For Diplo, who points to Timbaland and the Neptunes as his models, it's been a gratifying ride. "I was in the studio with Usher and he was playing me the Monsters of Folk album -- I don't even know what that was -- and Bon Iver," he says with admiration. "I'm working with these people and they're trusting me, they're fans of my music, and they're also amazing in the studio. I'm just super-happy."
The joy and pride of all three artists is palpable throughout the day that Billboard spent with them. There's a sense that this story, this moment together, is representative of even greater things to come.
Skrillex, 'Scary Monsters and Nice Sprites'
But none would deny that Skrillex is the star. Despite his goth-kid appearance, his disposition is positively sweet: He's even a hugger. But he practically pulsates with the energy of his cause, with the utter conviction that what he's doing and making -- nothing less than the first truly new music, perhaps since Kraftwerk -- is valuable and right. "People paint this picture of a hyperactive screamo kid jumping on the dubstep bandwagon," he says, more disappointed than angry. "Like there's no talent, like it's just noise chopped together. But they're not actually investigating and making their own opinions."
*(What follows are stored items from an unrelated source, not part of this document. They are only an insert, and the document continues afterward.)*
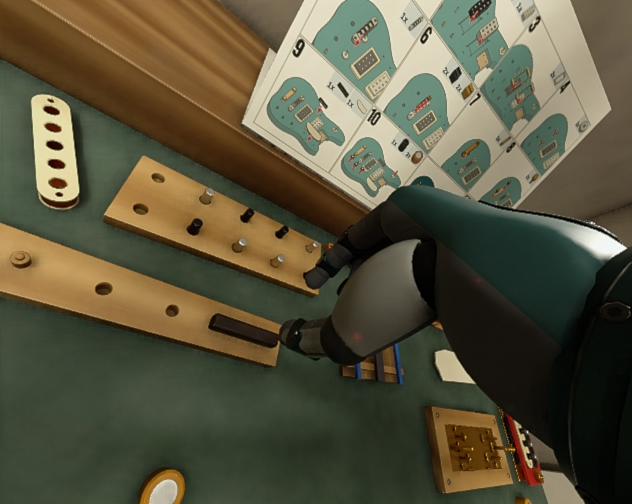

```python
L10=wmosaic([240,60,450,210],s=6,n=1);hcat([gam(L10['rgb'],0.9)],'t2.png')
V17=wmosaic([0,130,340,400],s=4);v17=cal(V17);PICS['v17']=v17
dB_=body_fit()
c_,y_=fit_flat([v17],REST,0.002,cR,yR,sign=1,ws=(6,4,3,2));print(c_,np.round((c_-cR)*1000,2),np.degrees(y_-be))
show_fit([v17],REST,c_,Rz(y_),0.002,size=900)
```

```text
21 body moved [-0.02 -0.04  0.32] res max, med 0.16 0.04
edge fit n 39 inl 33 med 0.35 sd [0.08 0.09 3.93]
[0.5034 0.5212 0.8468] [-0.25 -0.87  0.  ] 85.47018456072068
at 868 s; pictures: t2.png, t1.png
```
The backlash is undeniable, and almost inevitable given his meteoric rise and the extreme qualities of his music. But Skrillex's peers see something completely different. "I've never met Skrillex, but he has music in his soul. I hear it in everything he does," says Stuart Price, who produced Scissor Sisters, the Killers and Seal after his stint with Madonna. "What will see him through everything is his music, because he lets it do the talking."
"He added the elements of mixing, mastering and song structure, which didn't exist in dubstep and house records," Diplo says. "He helped everyone step their game up."
Skrillex enjoys a positive relationship with Big Beat/Atlantic, which his team says is changing with him. "Other labels would have reacted completely differently to Skrillex telling us two days before Christmas that he was putting ["Bangarang"] out," says Kathryn Frazier, founder of PR firm Biz 3, which represents Skrillex and is a partner in his Owsla label. "Were they psyched? No. But they went with it. They were like, 'The world does work differently now, and we support you. Let's do it.'" "Bangarang," which came out on Owsla/Big Beat, has sold 68,000 copies, according to Nielsen SoundScan.
For his part, Skrillex's focus is absolute. "Artists sometimes will change because of the response. I would never do that. But I'm always trying to do things better, make things sound better, and then outdo myself in my own eyes. I want to build upon what I already have and do it naturally, and try not to think about it," he says. "This music is for everyone. If you don't like it, then go find something else you like. And if you like it, enjoy it, and just let it do what it does."